Те же, которые пытались доказать, что согласно постановлению партии, они еще не до такой степени пьяны, чтобы подвергаться нападкам милиции, помещались, как наиболее строптивые, в медвытрезвитель. А это было чревато тяжкими последствиями. Особенно если туда попадал простой работяга. За споры с милицией его нещадно избивали, делали «успокоительный» укол и бросали на арестантскую кровать. На другой день, помимо крупного штрафа», на место работы «нарушителя» высылались документы, так называемые «сигналы из вытрезвителя», и тогда начиналась «общественная проработка»! Впрочем, это также делалось по плану и входило в «социалистические обязательства трудового коллектива».

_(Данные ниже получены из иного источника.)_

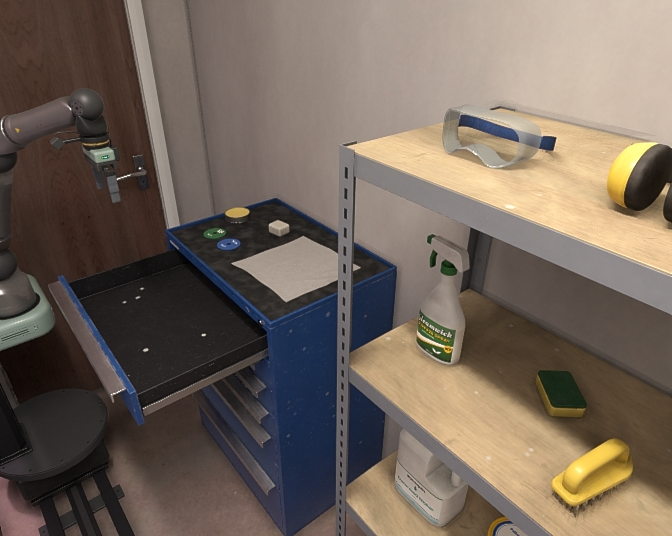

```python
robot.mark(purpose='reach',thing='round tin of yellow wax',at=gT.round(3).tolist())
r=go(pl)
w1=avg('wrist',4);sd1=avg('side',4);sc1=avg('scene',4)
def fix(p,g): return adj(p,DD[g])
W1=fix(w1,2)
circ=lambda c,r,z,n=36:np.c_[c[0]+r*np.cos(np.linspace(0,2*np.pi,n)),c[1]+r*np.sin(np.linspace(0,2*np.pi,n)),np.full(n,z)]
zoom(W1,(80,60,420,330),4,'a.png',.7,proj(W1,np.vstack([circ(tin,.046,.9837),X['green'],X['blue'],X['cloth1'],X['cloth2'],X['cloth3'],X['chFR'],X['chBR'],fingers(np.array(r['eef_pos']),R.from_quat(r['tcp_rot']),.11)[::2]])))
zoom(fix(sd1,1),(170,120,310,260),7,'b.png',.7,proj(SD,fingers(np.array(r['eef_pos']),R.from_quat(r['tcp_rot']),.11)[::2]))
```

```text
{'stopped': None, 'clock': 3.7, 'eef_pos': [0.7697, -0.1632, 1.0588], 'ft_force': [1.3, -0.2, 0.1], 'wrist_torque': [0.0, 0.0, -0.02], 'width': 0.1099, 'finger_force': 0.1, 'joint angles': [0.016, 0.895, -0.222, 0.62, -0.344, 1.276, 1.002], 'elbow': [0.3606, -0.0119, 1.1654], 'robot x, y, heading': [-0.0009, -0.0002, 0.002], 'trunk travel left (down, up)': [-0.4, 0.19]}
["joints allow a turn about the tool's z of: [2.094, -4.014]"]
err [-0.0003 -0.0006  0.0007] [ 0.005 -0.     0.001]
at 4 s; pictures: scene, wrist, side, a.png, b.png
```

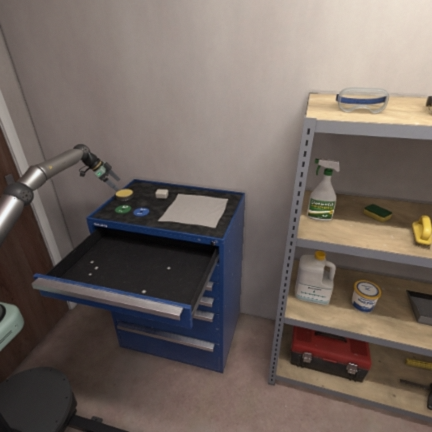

Но были у милиции и другие показатели, рост которых не нравился руководителям партийного государства. Например, показатели совершенных преступлений. Здесь планировалось неизменное уменьшение из года в год. И не имело значения, страдают ли люди от преступников и хулиганов, или предприятия от расхищения материальных ценностей, милиция должна была строго выполнять свой план.

Не удивительно, что однажды, когда у Зайцевых обокрали сарай, утащив мопед и даже рыболовные удочки, в местном отделении милиции отказались принимать их заявление и заниматься расследованием: план по кражам был уже перекрыт!

Психоз планирования подогревался всеми средствами массовой информации. И по радио, и по телевидению приводились примеры, как те или иные граждане умеют грамотно планировать свою жизнедеятельность. Даже в директивных планах на очередную пятилетку предусматривалось самое подробное планирование всех сфер жизни, включая даже такие мелочи, как вынашивание курами яиц, число которых должно было соответствовать указаниям партии.

Как долго могла продолжаться такая истерия? Неужели партия рассчитывала на то, что безумство людей будет вечным? И здесь ответ был однозначен: близок крах!

Постепенно люди стали приспосабливаться к очередным коммунистическим глупостям. Появилось такое понятие, как «приписки».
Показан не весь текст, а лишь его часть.